Lethem Motherless BrooklynAmateur Detective with Tourette’s

Lethem, Jonathan (1999). Motherless Brooklyn. New York: Random/Doubleday.

The “Motherless” of the title is a group of four teenage boys living in an orphanage in 1979 Brooklyn. They are hired out for odd jobs of questionable legality by Frank Minna, a local small-time thug and mobster wannabe. The first-person narrative is given by one of the boys, Lionel Essrog, a fifteen year-old who has Tourette’s syndrome, a neurological disorder characterized by outbursts of verbal free-associations and rhymes.

Frank gets killed and the rest of the book is Lionel’s story of searching for the murderer.  So it is nominally an amateur detective tale, but as such it is extremely weak.
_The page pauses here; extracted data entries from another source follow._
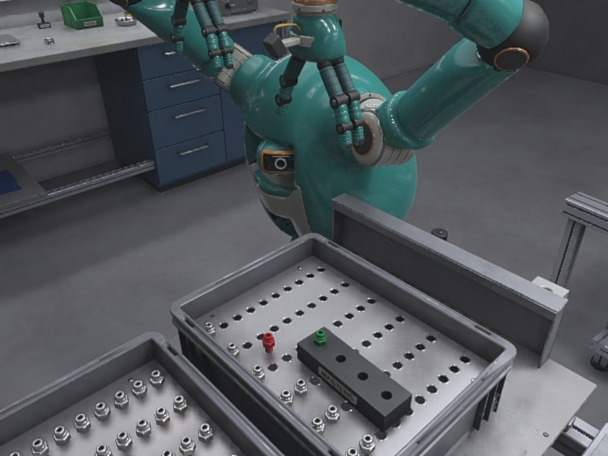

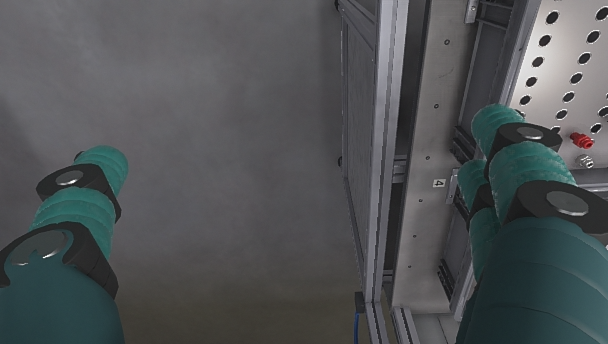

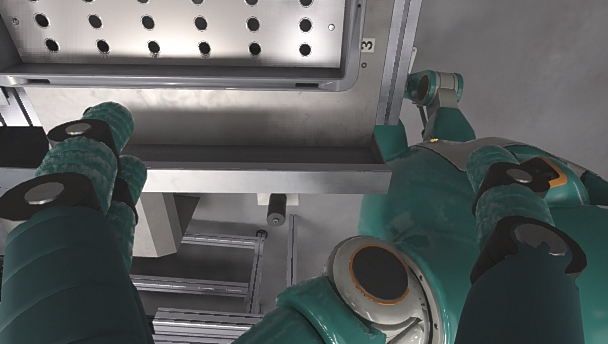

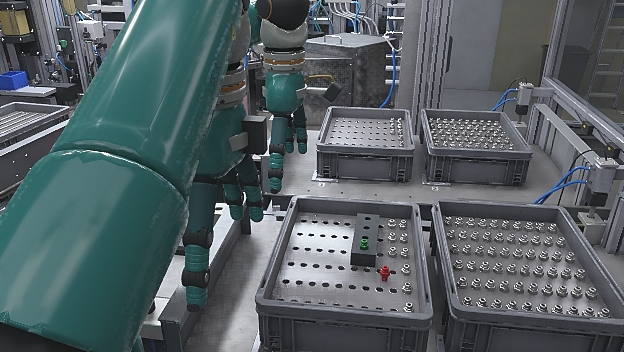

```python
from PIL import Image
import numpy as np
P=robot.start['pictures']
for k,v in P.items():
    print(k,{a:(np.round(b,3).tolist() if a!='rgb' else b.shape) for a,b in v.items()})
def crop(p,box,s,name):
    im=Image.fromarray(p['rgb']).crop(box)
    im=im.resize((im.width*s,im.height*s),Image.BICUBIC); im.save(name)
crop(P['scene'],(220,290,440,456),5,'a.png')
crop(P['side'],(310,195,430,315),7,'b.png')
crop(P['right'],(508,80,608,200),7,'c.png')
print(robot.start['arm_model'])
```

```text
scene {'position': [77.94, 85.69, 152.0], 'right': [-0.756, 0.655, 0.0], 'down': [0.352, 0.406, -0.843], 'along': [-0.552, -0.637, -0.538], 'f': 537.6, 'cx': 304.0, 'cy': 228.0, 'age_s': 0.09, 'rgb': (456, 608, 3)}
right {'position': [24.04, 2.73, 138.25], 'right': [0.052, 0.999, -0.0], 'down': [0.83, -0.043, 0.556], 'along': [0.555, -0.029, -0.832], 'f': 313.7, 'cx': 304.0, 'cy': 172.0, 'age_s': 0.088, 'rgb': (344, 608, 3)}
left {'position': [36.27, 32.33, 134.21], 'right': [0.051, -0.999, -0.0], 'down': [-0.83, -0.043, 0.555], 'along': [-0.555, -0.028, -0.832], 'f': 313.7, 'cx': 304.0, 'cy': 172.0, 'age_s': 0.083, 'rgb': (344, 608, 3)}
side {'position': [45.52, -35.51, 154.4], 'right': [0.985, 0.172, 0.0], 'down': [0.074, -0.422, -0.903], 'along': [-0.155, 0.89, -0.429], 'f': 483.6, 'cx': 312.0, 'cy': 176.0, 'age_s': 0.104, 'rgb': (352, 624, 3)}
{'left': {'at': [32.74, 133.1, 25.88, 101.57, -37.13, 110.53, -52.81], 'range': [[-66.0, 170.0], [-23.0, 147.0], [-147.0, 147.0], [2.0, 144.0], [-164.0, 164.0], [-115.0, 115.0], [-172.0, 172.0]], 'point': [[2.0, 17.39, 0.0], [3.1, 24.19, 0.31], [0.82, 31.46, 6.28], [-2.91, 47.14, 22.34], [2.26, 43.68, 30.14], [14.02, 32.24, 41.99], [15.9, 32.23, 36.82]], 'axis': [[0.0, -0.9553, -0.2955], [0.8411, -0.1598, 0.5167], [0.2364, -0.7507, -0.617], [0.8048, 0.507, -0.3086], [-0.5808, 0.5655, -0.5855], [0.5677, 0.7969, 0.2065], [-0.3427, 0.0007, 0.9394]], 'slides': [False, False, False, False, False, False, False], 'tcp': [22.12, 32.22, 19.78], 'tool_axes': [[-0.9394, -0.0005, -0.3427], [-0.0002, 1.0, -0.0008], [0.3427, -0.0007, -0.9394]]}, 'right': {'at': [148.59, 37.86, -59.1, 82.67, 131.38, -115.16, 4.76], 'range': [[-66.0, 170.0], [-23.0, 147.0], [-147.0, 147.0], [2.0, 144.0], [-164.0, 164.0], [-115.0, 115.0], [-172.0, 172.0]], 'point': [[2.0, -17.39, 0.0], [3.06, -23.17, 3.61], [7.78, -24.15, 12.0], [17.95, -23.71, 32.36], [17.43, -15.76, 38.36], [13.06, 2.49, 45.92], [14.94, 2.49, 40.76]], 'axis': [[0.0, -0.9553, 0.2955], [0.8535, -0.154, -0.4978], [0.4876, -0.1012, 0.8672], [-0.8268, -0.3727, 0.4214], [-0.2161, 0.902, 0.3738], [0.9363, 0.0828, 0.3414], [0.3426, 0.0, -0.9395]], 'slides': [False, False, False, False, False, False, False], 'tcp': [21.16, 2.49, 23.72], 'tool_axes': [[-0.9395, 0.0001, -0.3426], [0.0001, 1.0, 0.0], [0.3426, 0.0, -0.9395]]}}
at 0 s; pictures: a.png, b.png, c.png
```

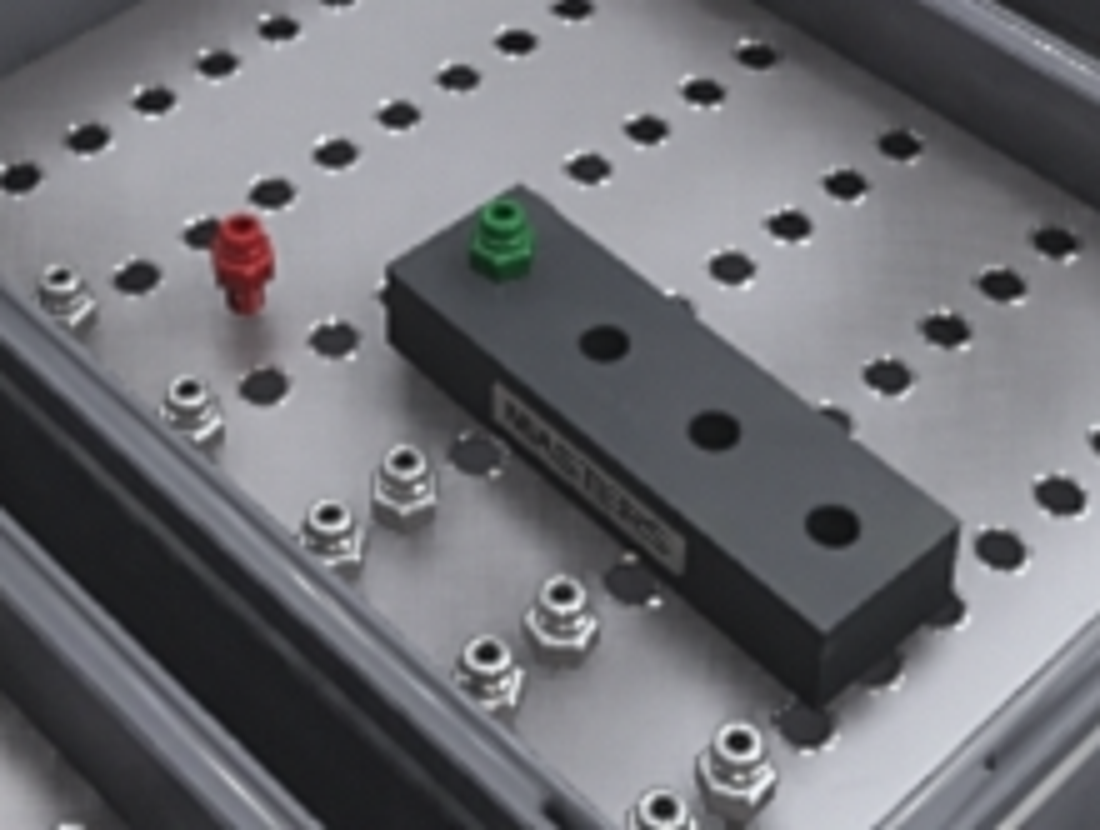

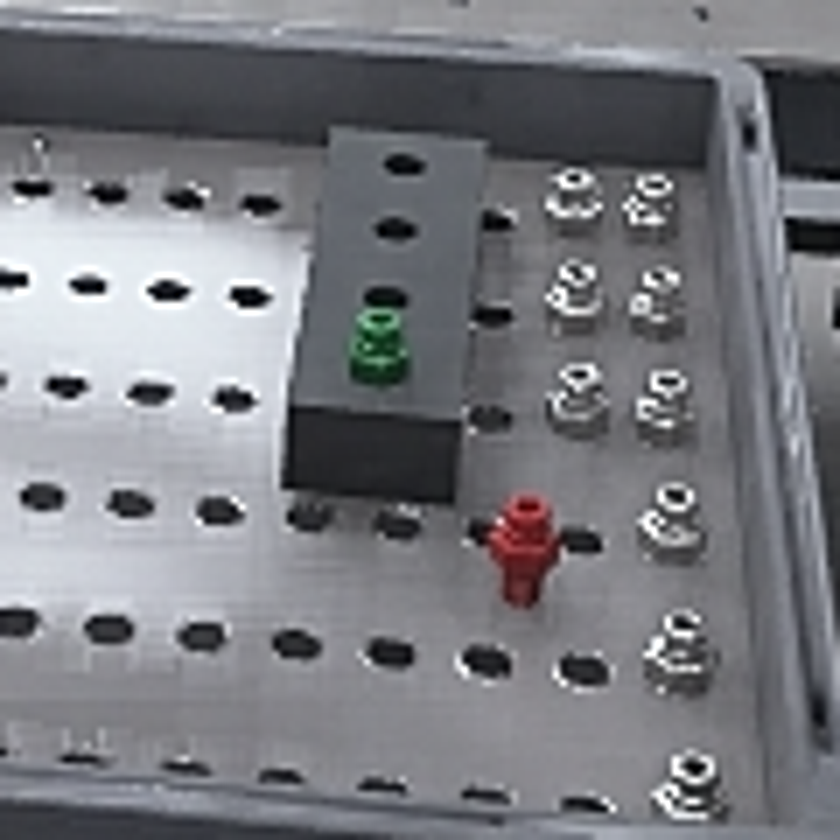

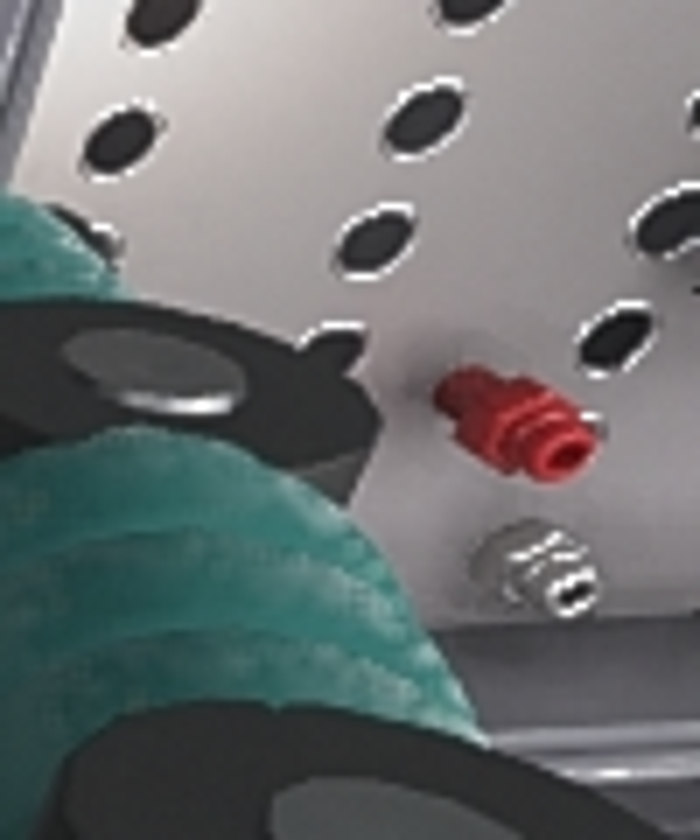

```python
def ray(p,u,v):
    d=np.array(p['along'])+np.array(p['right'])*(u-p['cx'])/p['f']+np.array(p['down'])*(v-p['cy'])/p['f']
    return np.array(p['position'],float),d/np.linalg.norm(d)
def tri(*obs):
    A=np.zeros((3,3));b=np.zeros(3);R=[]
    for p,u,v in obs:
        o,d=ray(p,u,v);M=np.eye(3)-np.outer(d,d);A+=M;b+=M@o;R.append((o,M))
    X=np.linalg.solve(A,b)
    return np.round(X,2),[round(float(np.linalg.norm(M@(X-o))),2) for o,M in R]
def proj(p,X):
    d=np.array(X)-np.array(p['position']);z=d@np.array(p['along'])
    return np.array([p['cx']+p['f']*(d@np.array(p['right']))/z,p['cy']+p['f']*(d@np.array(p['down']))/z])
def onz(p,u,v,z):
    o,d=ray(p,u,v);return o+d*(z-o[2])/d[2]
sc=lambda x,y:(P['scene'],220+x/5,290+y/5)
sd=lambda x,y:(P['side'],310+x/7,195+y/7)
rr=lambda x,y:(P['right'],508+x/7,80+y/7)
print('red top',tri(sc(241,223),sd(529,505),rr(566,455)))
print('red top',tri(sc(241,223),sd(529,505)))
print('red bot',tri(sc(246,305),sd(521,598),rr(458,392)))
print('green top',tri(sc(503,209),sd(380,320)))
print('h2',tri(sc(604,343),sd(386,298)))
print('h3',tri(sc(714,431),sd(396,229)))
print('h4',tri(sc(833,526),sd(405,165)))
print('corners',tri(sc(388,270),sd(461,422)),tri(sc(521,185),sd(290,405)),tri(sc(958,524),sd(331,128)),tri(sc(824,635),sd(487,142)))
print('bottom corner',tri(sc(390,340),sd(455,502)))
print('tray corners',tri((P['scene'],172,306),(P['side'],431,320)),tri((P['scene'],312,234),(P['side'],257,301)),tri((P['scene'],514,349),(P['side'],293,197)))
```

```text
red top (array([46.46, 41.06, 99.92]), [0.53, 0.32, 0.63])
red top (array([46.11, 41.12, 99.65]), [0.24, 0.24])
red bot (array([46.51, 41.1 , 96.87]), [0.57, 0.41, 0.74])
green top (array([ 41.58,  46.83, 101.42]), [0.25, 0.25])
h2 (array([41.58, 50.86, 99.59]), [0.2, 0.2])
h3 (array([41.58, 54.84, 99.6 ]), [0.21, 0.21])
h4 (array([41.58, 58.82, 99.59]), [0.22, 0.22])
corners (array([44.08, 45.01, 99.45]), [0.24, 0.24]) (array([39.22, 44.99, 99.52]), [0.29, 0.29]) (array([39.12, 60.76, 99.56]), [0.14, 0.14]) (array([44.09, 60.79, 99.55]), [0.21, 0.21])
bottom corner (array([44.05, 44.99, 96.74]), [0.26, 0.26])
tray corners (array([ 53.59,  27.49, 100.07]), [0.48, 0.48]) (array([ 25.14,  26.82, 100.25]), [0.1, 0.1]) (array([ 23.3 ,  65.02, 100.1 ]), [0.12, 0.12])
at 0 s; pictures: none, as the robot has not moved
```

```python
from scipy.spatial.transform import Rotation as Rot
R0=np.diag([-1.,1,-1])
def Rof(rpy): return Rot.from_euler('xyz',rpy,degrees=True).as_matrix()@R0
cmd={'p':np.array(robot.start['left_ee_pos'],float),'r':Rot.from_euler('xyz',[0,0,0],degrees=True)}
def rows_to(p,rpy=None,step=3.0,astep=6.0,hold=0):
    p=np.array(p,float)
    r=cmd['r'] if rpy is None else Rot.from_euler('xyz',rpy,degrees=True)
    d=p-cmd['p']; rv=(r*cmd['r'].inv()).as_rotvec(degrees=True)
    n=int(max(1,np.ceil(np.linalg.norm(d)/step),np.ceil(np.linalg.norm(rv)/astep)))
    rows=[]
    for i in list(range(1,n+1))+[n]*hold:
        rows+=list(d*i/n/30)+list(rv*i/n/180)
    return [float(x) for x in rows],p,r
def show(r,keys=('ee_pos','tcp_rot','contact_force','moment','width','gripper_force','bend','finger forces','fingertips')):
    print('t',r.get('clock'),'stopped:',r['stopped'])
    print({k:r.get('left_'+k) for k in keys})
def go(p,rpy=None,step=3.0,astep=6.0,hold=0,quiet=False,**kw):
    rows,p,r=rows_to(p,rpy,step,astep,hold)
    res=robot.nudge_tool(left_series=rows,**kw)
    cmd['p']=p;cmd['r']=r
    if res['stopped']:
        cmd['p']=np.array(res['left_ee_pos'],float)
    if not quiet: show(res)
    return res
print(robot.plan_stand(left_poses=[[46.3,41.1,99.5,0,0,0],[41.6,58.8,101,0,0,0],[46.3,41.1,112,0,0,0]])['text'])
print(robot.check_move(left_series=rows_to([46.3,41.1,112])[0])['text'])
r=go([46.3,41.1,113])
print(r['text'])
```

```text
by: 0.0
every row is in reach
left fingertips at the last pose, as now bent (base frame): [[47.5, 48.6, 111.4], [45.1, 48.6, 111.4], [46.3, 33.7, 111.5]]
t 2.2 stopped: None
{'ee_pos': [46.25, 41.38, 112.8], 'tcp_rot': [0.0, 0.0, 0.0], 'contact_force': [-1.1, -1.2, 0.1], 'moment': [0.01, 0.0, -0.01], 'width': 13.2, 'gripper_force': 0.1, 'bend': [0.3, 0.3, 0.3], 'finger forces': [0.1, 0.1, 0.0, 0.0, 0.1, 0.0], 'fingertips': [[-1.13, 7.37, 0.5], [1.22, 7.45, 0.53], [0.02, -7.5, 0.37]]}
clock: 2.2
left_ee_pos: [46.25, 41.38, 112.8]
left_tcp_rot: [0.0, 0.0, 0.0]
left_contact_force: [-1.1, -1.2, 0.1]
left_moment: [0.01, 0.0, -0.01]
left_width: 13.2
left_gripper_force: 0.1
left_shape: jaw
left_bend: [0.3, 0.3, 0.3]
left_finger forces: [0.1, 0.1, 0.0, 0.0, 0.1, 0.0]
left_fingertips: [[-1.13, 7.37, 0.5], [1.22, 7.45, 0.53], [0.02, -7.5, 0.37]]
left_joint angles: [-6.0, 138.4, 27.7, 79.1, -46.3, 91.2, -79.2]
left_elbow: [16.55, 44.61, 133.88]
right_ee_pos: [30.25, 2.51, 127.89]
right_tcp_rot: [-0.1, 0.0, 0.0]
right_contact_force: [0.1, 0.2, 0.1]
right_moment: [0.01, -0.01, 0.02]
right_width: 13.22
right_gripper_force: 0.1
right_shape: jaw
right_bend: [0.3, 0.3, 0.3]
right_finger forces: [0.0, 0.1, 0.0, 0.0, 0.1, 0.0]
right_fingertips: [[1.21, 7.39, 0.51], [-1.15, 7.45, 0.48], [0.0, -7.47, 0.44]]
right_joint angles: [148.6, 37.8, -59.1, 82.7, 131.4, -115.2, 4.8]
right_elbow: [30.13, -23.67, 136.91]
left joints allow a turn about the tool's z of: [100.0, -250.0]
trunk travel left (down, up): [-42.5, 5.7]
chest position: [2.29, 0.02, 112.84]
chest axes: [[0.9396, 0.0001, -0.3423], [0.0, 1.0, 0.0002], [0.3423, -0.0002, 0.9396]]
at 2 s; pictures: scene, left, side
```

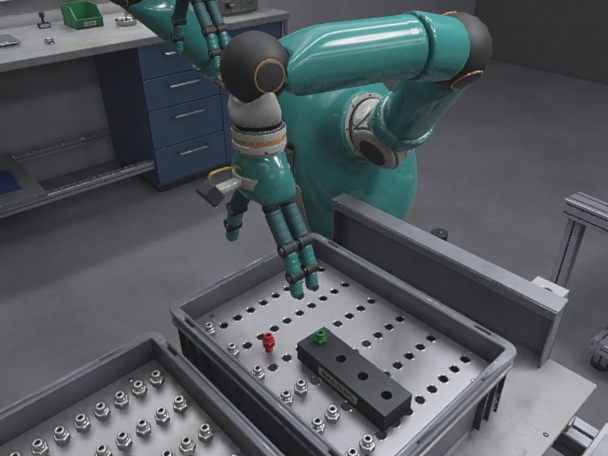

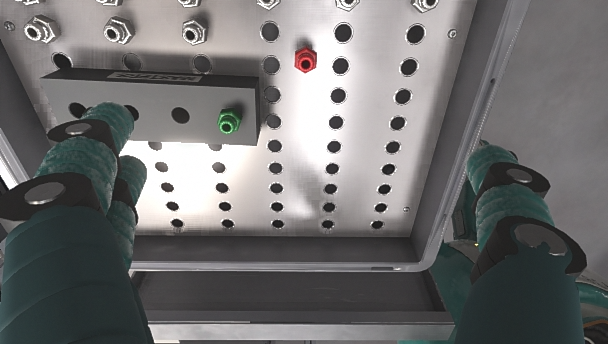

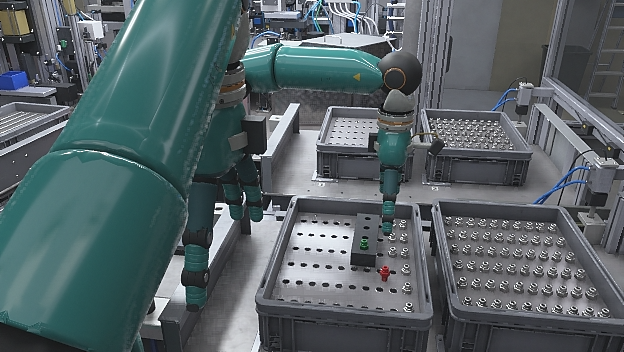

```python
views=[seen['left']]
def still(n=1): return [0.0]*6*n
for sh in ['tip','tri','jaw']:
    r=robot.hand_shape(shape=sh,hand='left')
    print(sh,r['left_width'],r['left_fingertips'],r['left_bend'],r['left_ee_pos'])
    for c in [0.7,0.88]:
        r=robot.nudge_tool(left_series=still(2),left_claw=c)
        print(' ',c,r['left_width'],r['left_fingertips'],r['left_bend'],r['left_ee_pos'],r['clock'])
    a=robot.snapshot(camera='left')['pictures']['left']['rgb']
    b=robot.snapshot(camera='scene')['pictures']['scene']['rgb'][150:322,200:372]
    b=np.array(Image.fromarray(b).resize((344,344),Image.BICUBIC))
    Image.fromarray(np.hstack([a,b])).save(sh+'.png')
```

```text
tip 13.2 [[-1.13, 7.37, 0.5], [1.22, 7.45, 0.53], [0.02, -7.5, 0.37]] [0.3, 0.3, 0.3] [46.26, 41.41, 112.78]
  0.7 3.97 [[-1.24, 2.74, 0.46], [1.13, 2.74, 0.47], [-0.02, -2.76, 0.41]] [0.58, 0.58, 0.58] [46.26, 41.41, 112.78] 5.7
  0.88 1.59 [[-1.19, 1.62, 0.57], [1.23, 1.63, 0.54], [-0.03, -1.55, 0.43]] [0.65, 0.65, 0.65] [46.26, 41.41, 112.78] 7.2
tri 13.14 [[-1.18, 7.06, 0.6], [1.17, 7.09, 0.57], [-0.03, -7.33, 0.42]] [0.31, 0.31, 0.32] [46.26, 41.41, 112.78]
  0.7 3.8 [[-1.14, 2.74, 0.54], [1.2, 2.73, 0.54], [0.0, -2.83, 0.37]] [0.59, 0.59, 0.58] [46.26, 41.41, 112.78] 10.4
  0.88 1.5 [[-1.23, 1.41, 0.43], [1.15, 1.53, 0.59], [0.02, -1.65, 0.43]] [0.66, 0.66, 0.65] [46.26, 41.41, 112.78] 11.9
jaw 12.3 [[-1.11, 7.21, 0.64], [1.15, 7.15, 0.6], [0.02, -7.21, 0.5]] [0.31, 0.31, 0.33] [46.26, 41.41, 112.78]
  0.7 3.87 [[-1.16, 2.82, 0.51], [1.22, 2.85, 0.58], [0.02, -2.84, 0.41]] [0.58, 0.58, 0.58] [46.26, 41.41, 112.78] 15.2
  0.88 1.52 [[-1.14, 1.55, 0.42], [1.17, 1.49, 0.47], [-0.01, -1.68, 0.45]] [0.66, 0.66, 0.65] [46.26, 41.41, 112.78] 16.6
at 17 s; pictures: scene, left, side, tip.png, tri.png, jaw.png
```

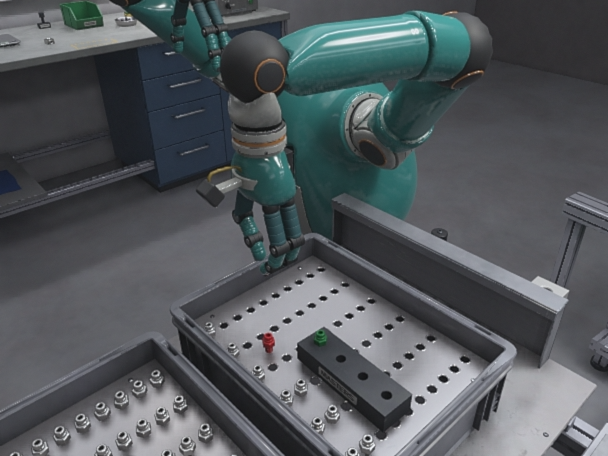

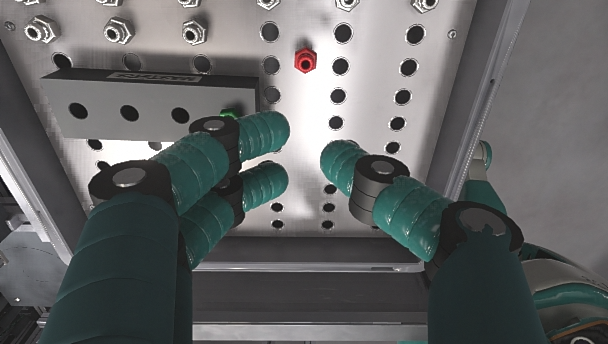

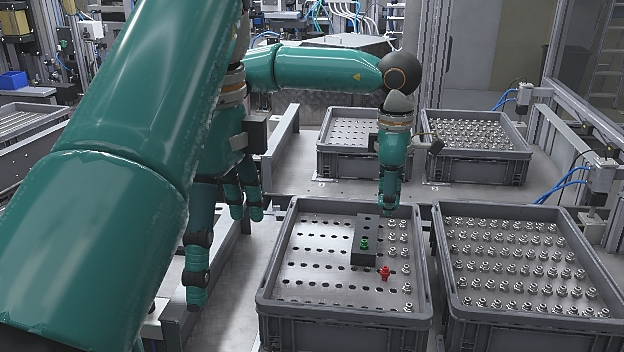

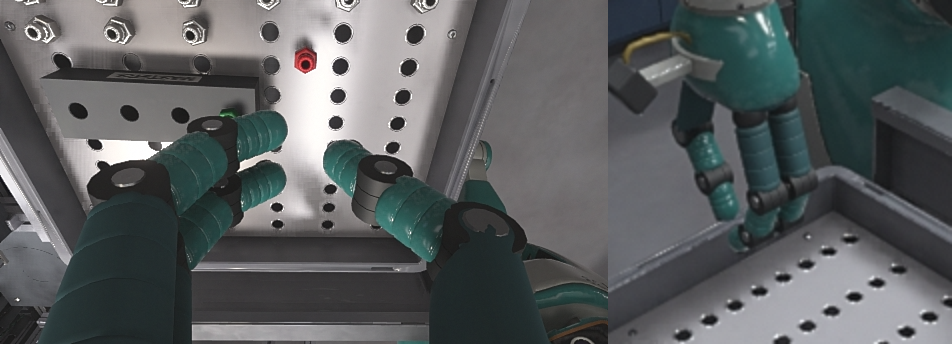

Instead, the novel should be read as a completely original character study and as a virtuosic display of literary writing talent.  Here are some samples:

[Frank’s mother,] Carlotta Minna was … a cook who worked in her own apartment, making plates of sautéed squid and stuffed peppers and jars of tripe soup that were purchased at her door by a constant parade of buyers… When we were in her presence Minna bubbled himself, with talk, all directed at his mother, banking cheery insults off anyone else in the apartment, delivery boys, customers, strangers (if there was such a thing to Minna then), tasting everything she had cooking and making suggestions on every dish, poking and pinching every raw ingredient or ball of unfinished dough and also his mother herself, her earlobes and chin, wiping flour off her dark arms with his open hand. …Carlotta hovered over us as we devoured her meatballs, running her floury fingers of the backs of our chairs, then gently touching our heads, the napes of our necks. We pretended not to notice, ashamed in front of one another and ourselves to show that we drank in her nurturance as eagerly as her meat sauce (pp. 70-71).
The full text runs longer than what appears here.